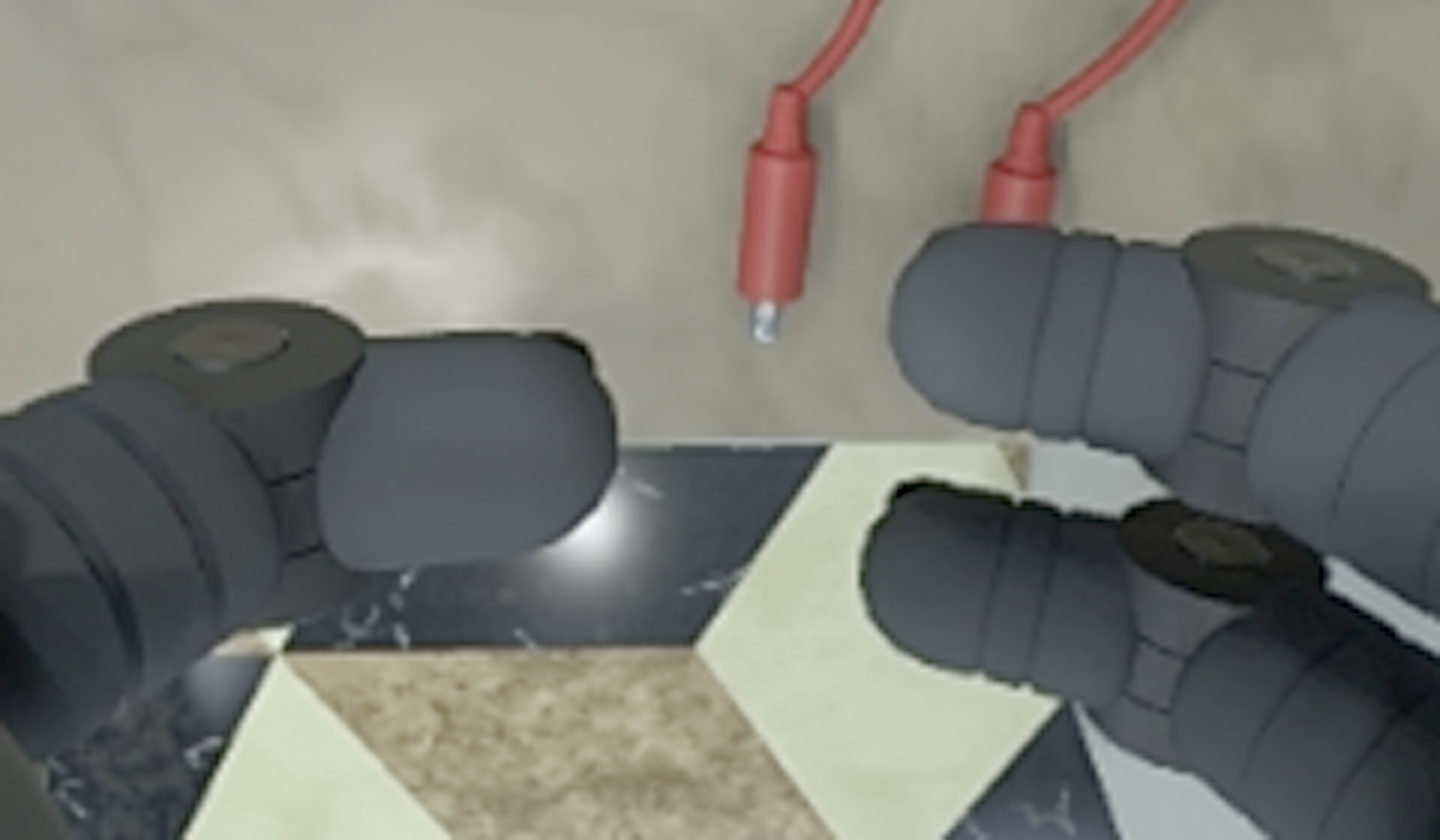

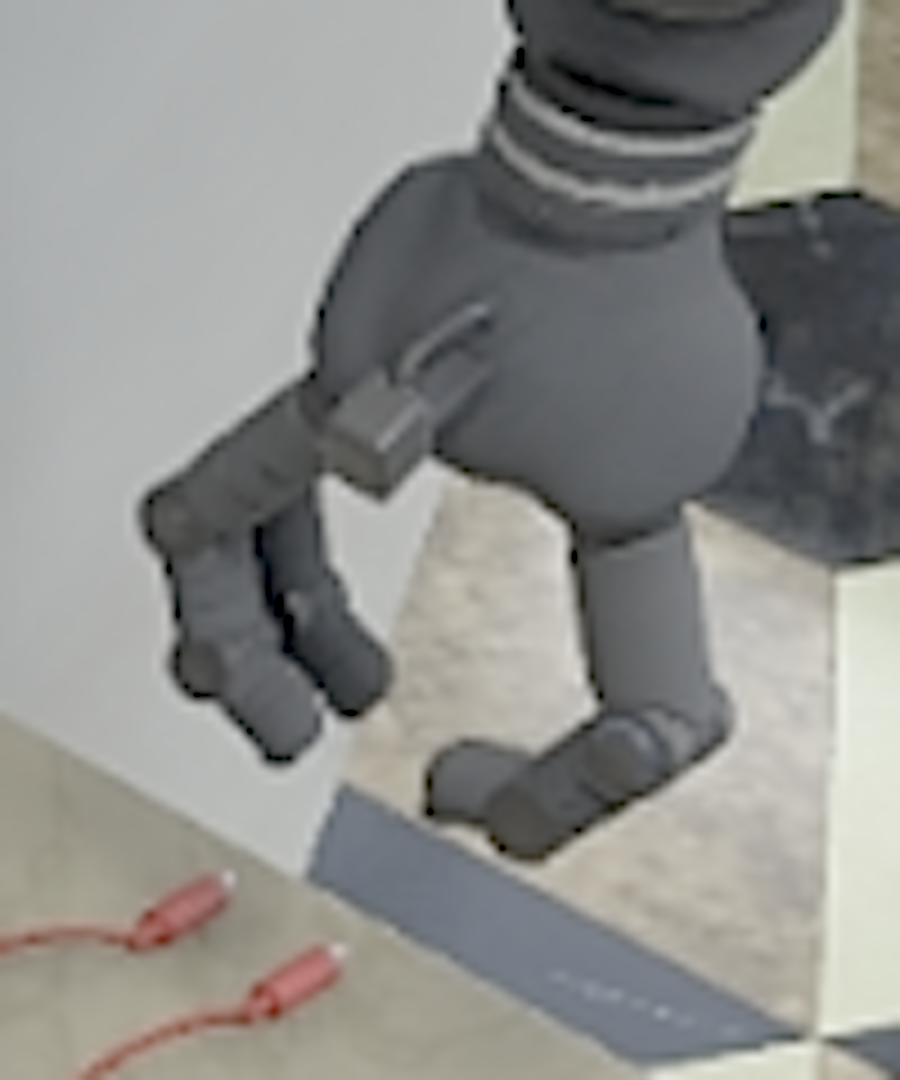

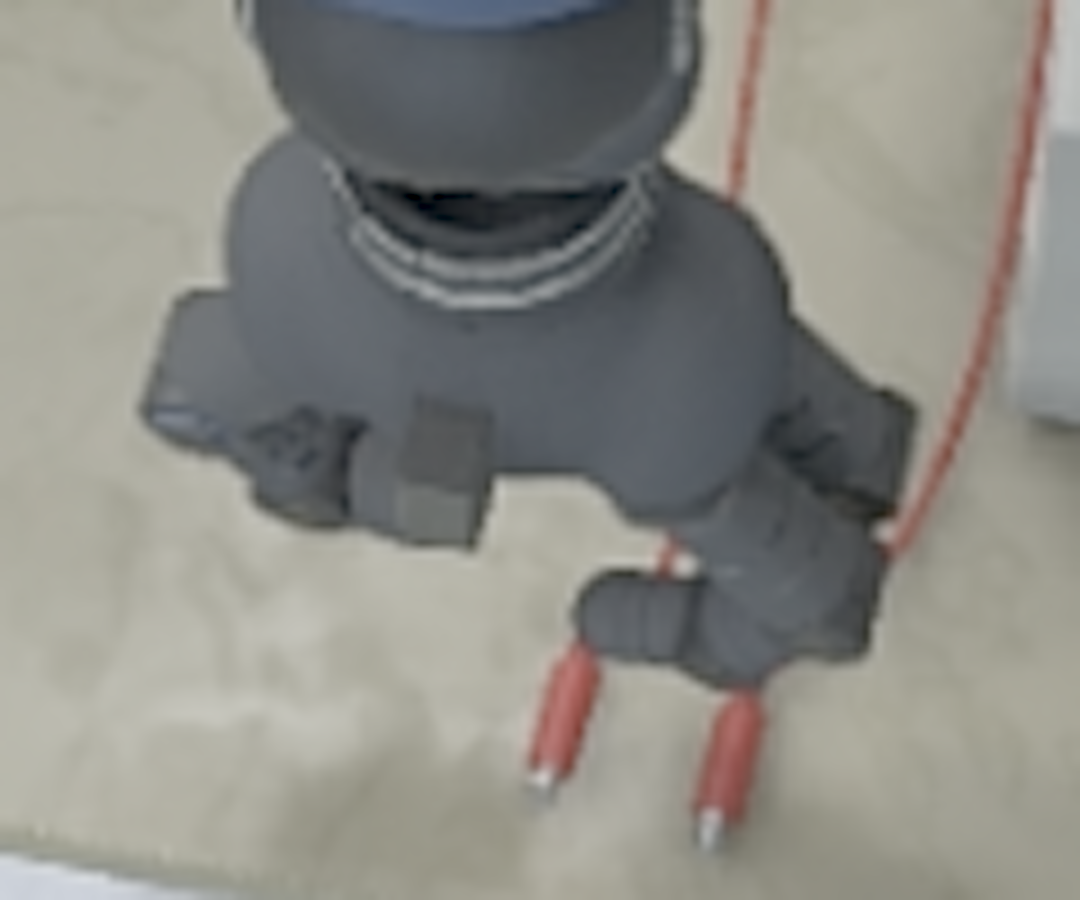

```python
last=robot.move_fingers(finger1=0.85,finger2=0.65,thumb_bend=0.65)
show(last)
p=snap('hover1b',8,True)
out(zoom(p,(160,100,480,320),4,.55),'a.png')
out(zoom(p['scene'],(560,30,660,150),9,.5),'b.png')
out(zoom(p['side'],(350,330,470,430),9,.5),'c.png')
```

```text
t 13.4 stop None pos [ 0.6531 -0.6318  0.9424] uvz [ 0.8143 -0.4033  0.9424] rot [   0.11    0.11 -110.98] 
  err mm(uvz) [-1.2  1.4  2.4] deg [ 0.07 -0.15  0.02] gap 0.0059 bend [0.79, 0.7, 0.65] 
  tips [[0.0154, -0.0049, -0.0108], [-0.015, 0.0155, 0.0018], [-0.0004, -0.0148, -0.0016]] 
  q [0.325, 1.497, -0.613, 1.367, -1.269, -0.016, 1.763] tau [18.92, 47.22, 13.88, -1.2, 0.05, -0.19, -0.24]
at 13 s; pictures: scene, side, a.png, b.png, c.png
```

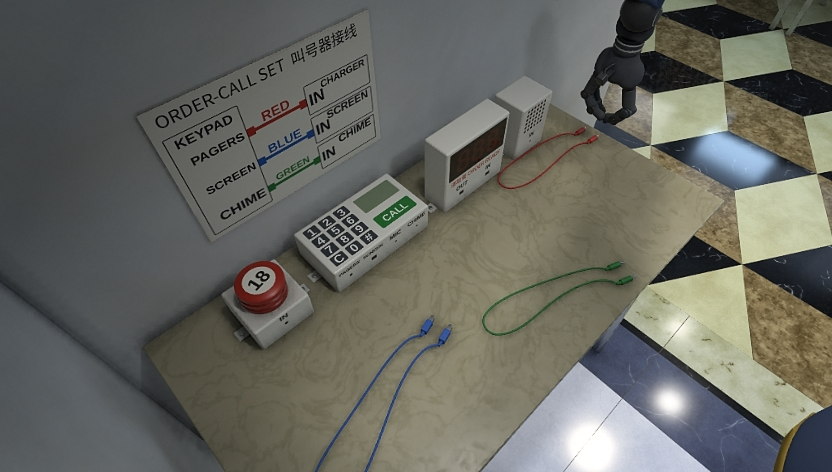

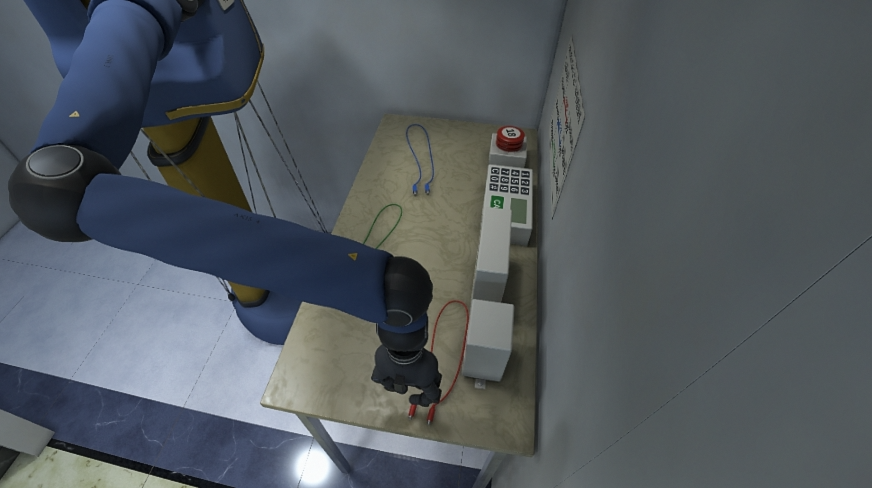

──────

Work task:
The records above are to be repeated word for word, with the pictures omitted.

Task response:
```python
last=robot.move_fingers(finger1=0.85,finger2=0.65,thumb_bend=0.65)
show(last)
p=snap('hover1b',8,True)
out(zoom(p,(160,100,480,320),4,.55),'a.png')
out(zoom(p['scene'],(560,30,660,150),9,.5),'b.png')
out(zoom(p['side'],(350,330,470,430),9,.5),'c.png')
```

```text
t 13.4 stop None pos [ 0.6531 -0.6318  0.9424] uvz [ 0.8143 -0.4033  0.9424] rot [   0.11    0.11 -110.98] 
  err mm(uvz) [-1.2  1.4  2.4] deg [ 0.07 -0.15  0.02] gap 0.0059 bend [0.79, 0.7, 0.65] 
  tips [[0.0154, -0.0049, -0.0108], [-0.015, 0.0155, 0.0018], [-0.0004, -0.0148, -0.0016]] 
  q [0.325, 1.497, -0.613, 1.367, -1.269, -0.016, 1.763] tau [18.92, 47.22, 13.88, -1.2, 0.05, -0.19, -0.24]
at 13 s; pictures: scene, side, a.png, b.png, c.png
```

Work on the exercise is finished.